Democratic Senate hopefuls Jon Ossoff and Rev. Raphael Warnock campaigned together in Clayton County Thursday with fewer than seven weeks left until the runoff elections that will determine control of the U.S. Senate.
Clayton County went heavily for president-elect Joe Biden and was the last to be counted on Election Night when Biden overtook President Donald Trump in the Georgia vote tally.
“Do you know how powerful you are?” Warnock asked the crowd about about 200. “You were the county that pushed us over the finish line and flipped Georgia blue.”
While moderate voters in Atlanta’s fast-changing suburban counties of Cobb and Gwinnett were essential to Democrats’ strength in the general election, both parties agree that the January runoffs will instead be a test of turning out base voters. Biden won 85% of the vote in Clayton.
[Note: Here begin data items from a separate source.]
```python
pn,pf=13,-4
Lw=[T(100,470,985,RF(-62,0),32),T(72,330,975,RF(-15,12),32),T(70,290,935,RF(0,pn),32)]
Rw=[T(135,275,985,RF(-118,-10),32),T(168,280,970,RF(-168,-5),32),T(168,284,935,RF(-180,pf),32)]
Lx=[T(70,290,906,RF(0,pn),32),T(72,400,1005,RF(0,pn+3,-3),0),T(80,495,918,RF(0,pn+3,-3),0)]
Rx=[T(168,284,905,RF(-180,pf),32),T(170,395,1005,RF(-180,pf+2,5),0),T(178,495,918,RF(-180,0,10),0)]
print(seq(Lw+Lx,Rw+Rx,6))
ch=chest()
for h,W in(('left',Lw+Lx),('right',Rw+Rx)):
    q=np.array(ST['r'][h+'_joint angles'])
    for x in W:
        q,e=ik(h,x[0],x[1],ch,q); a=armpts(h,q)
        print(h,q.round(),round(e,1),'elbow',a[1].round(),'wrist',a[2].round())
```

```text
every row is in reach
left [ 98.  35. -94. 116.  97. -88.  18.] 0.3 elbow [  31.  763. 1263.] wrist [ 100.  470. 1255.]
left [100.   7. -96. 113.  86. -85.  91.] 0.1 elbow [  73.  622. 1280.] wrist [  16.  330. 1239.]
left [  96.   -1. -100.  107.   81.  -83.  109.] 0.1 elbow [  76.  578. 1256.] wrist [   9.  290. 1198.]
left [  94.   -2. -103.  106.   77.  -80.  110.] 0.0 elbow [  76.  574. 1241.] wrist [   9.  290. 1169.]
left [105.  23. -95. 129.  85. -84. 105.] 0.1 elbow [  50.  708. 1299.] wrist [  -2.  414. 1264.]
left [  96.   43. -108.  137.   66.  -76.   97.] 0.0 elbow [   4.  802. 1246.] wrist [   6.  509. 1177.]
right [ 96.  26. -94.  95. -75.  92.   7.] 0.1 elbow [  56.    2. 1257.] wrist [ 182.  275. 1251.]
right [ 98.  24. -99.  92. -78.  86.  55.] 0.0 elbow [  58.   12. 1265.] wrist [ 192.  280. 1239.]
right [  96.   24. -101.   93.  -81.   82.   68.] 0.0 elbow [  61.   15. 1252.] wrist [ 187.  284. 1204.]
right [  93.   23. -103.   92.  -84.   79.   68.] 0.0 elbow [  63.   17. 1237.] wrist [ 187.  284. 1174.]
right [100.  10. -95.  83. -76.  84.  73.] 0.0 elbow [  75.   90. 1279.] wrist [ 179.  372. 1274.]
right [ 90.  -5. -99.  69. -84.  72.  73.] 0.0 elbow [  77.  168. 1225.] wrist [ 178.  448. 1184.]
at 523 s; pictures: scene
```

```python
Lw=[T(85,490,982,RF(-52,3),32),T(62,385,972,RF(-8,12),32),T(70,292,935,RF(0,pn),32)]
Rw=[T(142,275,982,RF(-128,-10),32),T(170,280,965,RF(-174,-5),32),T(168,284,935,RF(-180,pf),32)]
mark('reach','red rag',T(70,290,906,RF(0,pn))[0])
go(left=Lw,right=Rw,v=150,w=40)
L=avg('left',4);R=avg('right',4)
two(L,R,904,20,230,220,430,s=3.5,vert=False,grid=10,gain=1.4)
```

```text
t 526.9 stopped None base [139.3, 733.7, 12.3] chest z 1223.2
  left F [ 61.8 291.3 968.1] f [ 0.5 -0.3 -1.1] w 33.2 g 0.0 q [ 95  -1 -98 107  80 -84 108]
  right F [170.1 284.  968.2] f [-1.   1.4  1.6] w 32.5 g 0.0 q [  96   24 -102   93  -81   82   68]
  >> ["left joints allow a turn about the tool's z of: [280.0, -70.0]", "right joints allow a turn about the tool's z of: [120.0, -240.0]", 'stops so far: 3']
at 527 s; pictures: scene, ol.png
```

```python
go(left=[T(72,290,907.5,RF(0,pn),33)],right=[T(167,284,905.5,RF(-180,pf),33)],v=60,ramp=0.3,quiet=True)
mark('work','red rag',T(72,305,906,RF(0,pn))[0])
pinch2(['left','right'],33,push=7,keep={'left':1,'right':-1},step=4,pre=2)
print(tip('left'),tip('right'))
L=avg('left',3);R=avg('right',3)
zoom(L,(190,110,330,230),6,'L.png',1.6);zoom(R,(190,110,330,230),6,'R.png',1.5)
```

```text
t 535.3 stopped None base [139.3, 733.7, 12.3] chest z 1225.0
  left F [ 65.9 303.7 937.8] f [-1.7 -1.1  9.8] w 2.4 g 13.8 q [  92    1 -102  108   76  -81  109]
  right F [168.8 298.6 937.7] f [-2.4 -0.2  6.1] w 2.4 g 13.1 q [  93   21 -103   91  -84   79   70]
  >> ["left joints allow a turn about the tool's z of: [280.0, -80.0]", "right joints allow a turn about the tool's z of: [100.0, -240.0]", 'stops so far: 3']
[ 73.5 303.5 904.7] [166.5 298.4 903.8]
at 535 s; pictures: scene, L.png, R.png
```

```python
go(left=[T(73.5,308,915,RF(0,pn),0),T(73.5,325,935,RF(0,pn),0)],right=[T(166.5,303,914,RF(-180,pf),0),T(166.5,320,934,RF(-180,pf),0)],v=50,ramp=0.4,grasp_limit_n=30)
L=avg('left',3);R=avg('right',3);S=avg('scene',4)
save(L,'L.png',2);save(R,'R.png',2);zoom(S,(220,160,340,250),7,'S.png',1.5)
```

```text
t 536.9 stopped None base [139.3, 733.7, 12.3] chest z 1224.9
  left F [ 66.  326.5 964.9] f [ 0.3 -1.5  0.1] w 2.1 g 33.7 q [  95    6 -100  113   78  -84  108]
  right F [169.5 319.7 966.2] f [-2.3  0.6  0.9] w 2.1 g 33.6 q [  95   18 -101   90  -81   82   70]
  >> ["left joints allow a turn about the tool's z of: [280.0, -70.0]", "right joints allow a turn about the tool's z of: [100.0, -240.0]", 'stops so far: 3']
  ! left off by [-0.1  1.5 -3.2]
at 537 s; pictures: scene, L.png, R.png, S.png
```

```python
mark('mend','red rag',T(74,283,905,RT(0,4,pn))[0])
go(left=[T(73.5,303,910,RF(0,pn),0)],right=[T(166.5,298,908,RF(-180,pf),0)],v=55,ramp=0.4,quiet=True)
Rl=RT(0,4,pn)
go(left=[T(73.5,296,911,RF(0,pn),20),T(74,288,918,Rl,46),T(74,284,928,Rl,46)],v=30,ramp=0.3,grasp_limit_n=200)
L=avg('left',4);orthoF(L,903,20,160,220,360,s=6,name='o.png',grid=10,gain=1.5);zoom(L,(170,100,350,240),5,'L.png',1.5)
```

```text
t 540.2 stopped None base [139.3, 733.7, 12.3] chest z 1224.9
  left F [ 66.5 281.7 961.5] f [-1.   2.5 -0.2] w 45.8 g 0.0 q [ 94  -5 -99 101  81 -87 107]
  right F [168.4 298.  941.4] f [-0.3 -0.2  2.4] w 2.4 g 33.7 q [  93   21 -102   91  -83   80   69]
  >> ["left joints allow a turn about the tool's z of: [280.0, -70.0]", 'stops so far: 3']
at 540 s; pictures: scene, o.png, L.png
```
As Warnock said that some politicians “don’t like what the people have said,” a man in the audience shouted, “Lock them up!” in reference to Republicans who had not acknowledged Georgia’s election results. But Warnock stopped the man from going on.
“We are not going to become that which we resist,” Warnock said, before delivering the rest of his remarks.
Ossoff used the event to slam Perdue over a report in the Daily Beast that the senator purchased a large amount of stock in a Naval contractor in the days before he assumed the gavel of the Senate subcommittee that oversees the Navy fleet.
“When he was heading a committee...that oversees the funding and operations of the United States Navy that’s responsible for the welfare of our sailors, he was pumping and dumping stock in the manufacturer of submarine components,” Ossoff said from the stage. “Is it too much to ask that those who serve us serve us, and not themselves?”
A spokeswoman for Perdue told the New York Times that the senator does not manage his own stocks, which are traded without his knowledge by an outside investment adviser.
Ossoff also asked the crowd, “Has anyone seen David Perdue?”
That’s in reference to Perdue’s thinner-than-usual campaign schedule since Election Day. Although he has attended Senate meetings and cast votes in Washington, Perdue has made just two campaign appearances in Georgia and has granted no interviews to local reporters.
The Perdue campaign also announced this week that he will not participate in the Atlanta Press Club debate against Ossoff scheduled in December.
That’s in contrast to Loeffler, who took multiple questions from Georgia reporters on Election Night said she would not only debate Warnock at the Atlanta Press Club on Dec. 6th, she’s open to doing more.
“I would welcome another chance to debate Raphael Warnock,” Loeffler told Fox News, adding: “Georgians need to know who he is and I welcome that chance to debate him as many times as he wants.”
Earlier Thursday, Perdue appeared in Perry alongside Loeffler and Sen. Tom Cotton.
Greg Bluestein contributed to this report.